"Qu’étaient ces cavités auprès de celle que j’admirais alors, avec son ciel de vapeurs, ses irradiations électriques et une vaste mer
renfermée dans ses flancs? Mon imagination se sentait impuissante
devant cette immensité." (Jules Verne, Voyage au centre de la terre)
Il est impossible, quand on pense à Vril, de n'être pas tenté d'établir un parallèle avec deux autres artistes de la scène techno, Rrose et SHXCXCHCXSH. Non pas que le producteur appartienne à cette scène ô combien restreinte ou les noms d'artistes sont autant de schibboleths, mais ils partage avec eux le fait d'être complètement inconnu, amenant bien plus à parler d'entité techno plutôt de simple producteur. Et puis surtout, les trois sont capables de déployer une techno explosive et dévastatrice, quel que soit le format utilisé.
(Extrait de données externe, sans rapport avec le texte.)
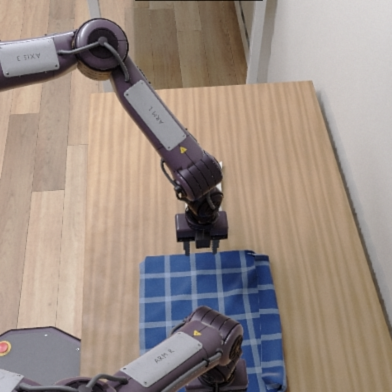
Pour son deuxième album, paru chez le label allemand de qualité Delsin, on retrouve en effet ce qui sépare le bon grain de l'ivraie chez les producteurs techno : le passage à l'album, qui permet à un producteur d'affirmer son identité pour sortir de la myriade de projets sortant chaque année. Cependant, il n'est pas question ici de diminuer sa puissance de frappe au travers de choses aussi convenues que des interludes ambient ou des fields recordings, le but est de cogner le plus fort possible, confondant auditeurs et sac de frappe. Pas de tir de sommation ou d'introduction, on vise la tête et on parlera après, avec un beat massif dès les premières mesures de Portal 1.
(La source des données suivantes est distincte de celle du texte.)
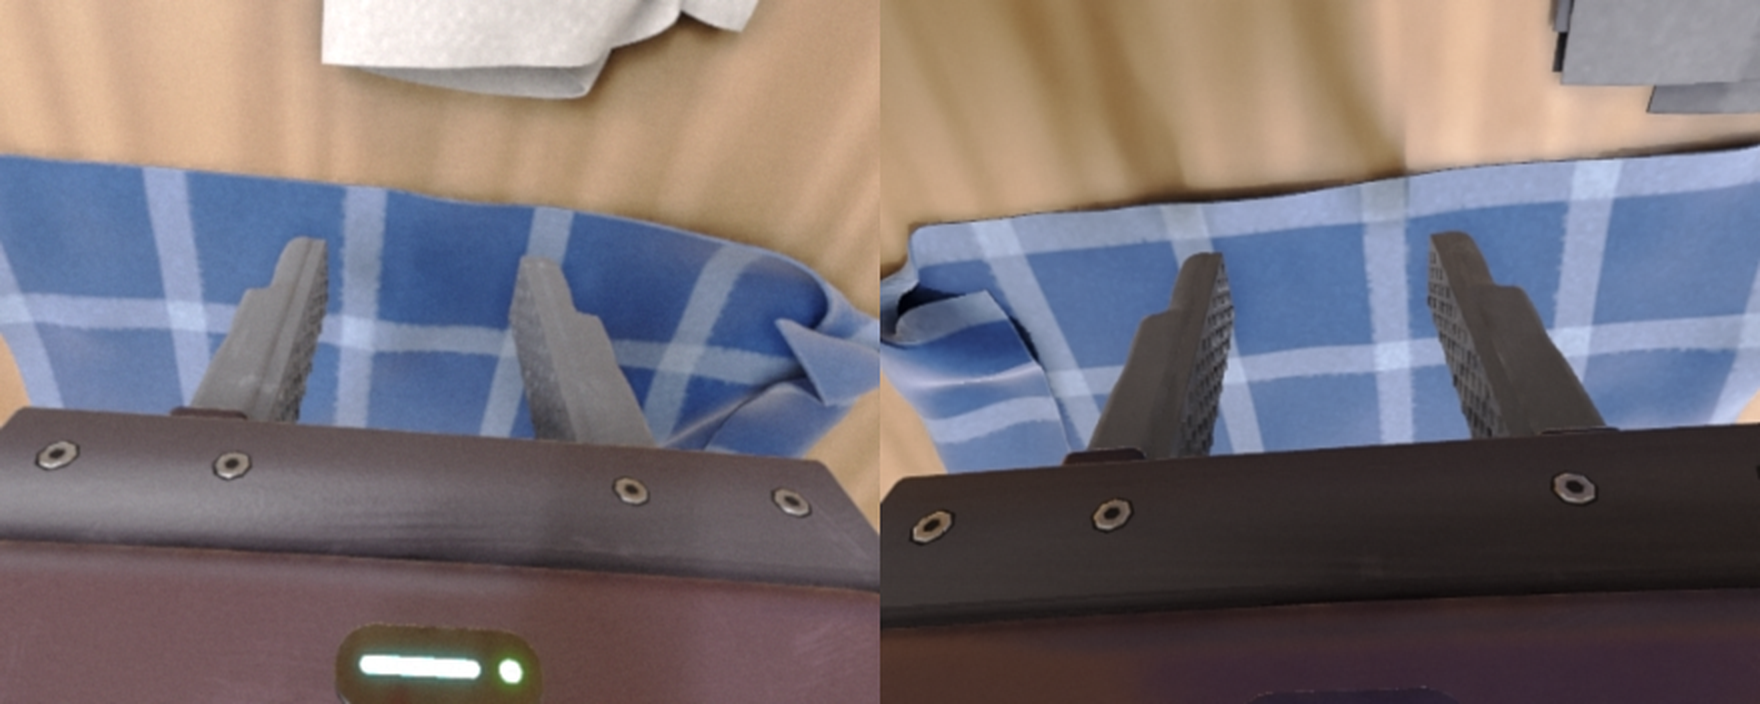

Mais ce qui sépare Portal de la nuée d'albums pensés comme des munitions pour DJ ayant des tendances psychopathes, c'est la profondeur monumentale de l'oeuvre. Vril emmène certes l'auditeur plus bas que terre sous la pression des kicks, mais propose ici vraiment une oeuvre extrêmement homogène, qui n'est pas qu'une accumulation de tueurs de dancefloors bien que chaque morceau puisse souffler une piste de danse, pouvant d'ailleurs se retrouver aujourd'hui dans de multiples sélections. Chaque track semble n'avoir qu'une envie, vous faire entrer plus profondément dans le ventre de la terre à grands coups d'infrabasses et de percussions brutales et graisseuses à souhait. L'écoute au casque s'apparente d'ailleurs quasiment à de la spéléologie lorsque l'on évolue courbé sous la pression dans Portal 5 et Portal 6 pour enfin déboucher dans l'immense caverne dub techno qu'est la fin de Portal 7, où l'on réalise que décidément, il faudra désormais compter avec lui en cette année 2015. Celui-ci semble ici réaliser une synthèse parfaite de toutes les strates de la techno, et se permet enfin une petite conclusion sous la forme d'une techno indus dronesque terriblement boueuse qui achève de vous démonter les tympans.
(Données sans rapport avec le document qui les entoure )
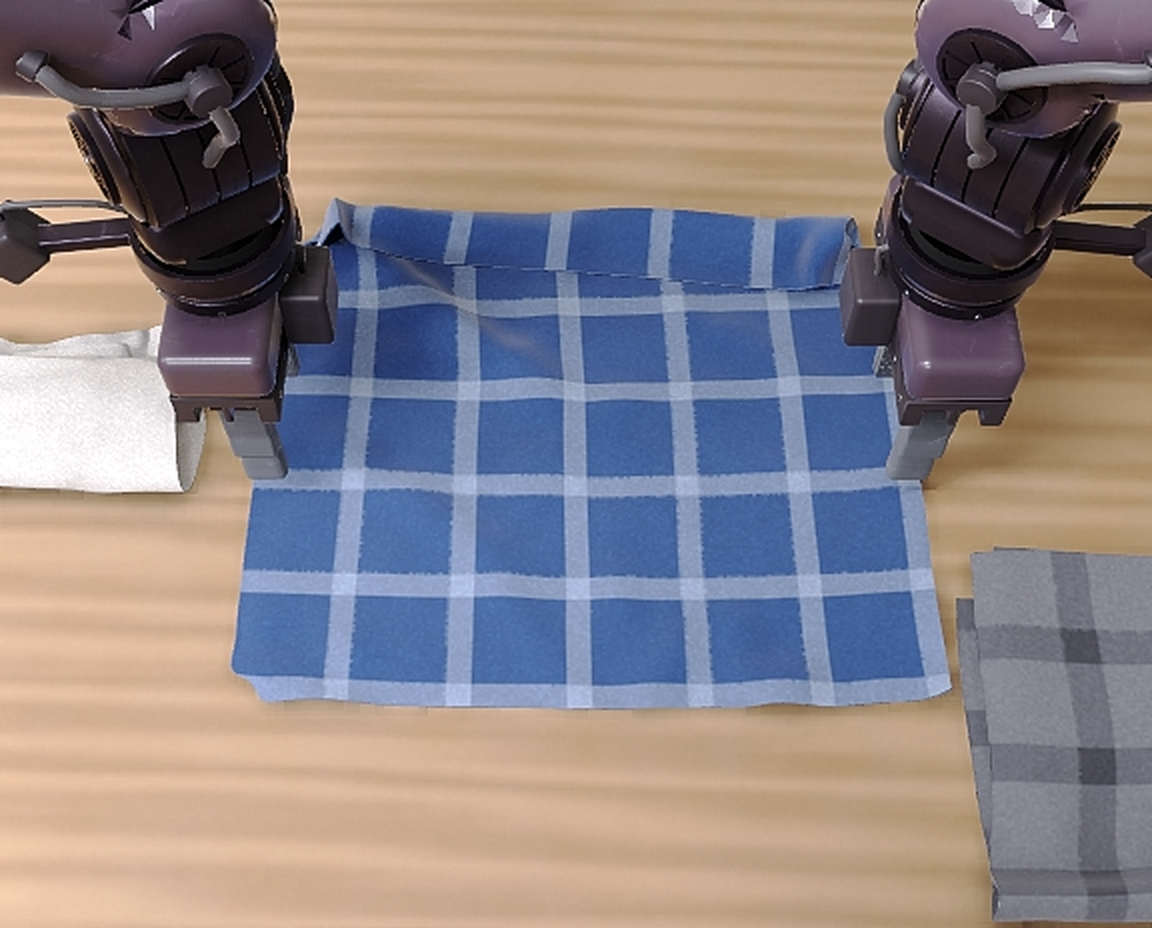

Dans un hymne au subwoofer et aux volumes dangereusement élevés, Vril arrache les roches et déchaine les éléments, manipule percussions et métaux en fusion, ensevelissant une grande partie de la scène techno et menaçant de transformer ce qu'il en reste en fossiles. Affaire à suivre donc, en espérant que celui-ci continuera à proposer de telles pépites.